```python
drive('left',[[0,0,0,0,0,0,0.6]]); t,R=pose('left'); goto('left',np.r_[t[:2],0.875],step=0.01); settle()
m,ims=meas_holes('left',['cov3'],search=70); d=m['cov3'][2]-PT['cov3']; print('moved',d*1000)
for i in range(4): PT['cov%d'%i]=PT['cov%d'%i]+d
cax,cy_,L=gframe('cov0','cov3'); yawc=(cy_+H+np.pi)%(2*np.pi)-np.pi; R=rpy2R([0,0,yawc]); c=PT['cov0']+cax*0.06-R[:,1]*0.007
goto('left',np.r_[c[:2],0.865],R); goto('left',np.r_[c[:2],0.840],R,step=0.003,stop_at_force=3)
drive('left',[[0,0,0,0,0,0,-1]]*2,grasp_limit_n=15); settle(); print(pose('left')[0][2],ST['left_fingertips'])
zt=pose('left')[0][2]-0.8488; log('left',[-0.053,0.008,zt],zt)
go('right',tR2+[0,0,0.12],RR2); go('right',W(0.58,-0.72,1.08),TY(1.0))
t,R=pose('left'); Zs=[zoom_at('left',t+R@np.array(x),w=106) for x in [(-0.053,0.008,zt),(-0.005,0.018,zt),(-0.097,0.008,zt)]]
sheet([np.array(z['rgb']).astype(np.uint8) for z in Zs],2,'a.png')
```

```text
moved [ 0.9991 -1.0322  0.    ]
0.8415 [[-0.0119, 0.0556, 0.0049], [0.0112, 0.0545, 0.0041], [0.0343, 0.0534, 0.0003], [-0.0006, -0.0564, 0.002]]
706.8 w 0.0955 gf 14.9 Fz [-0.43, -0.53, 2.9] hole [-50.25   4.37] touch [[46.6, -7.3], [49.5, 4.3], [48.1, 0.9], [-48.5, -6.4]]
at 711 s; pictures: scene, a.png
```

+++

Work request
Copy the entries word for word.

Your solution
```python
drive('left',[[0,0,0,0,0,0,0.6]]); t,R=pose('left'); goto('left',np.r_[t[:2],0.875],step=0.01); settle()
m,ims=meas_holes('left',['cov3'],search=70); d=m['cov3'][2]-PT['cov3']; print('moved',d*1000)
for i in range(4): PT['cov%d'%i]=PT['cov%d'%i]+d
cax,cy_,L=gframe('cov0','cov3'); yawc=(cy_+H+np.pi)%(2*np.pi)-np.pi; R=rpy2R([0,0,yawc]); c=PT['cov0']+cax*0.06-R[:,1]*0.007
goto('left',np.r_[c[:2],0.865],R); goto('left',np.r_[c[:2],0.840],R,step=0.003,stop_at_force=3)
drive('left',[[0,0,0,0,0,0,-1]]*2,grasp_limit_n=15); settle(); print(pose('left')[0][2],ST['left_fingertips'])
zt=pose('left')[0][2]-0.8488; log('left',[-0.053,0.008,zt],zt)
go('right',tR2+[0,0,0.12],RR2); go('right',W(0.58,-0.72,1.08),TY(1.0))
t,R=pose('left'); Zs=[zoom_at('left',t+R@np.array(x),w=106) for x in [(-0.053,0.008,zt),(-0.005,0.018,zt),(-0.097,0.008,zt)]]
sheet([np.array(z['rgb']).astype(np.uint8) for z in Zs],2,'a.png')
```

```text
moved [ 0.9991 -1.0322  0.    ]
0.8415 [[-0.0119, 0.0556, 0.0049], [0.0112, 0.0545, 0.0041], [0.0343, 0.0534, 0.0003], [-0.0006, -0.0564, 0.002]]
706.8 w 0.0955 gf 14.9 Fz [-0.43, -0.53, 2.9] hole [-50.25   4.37] touch [[46.6, -7.3], [49.5, 4.3], [48.1, 0.9], [-48.5, -6.4]]
at 711 s; pictures: scene, a.png
```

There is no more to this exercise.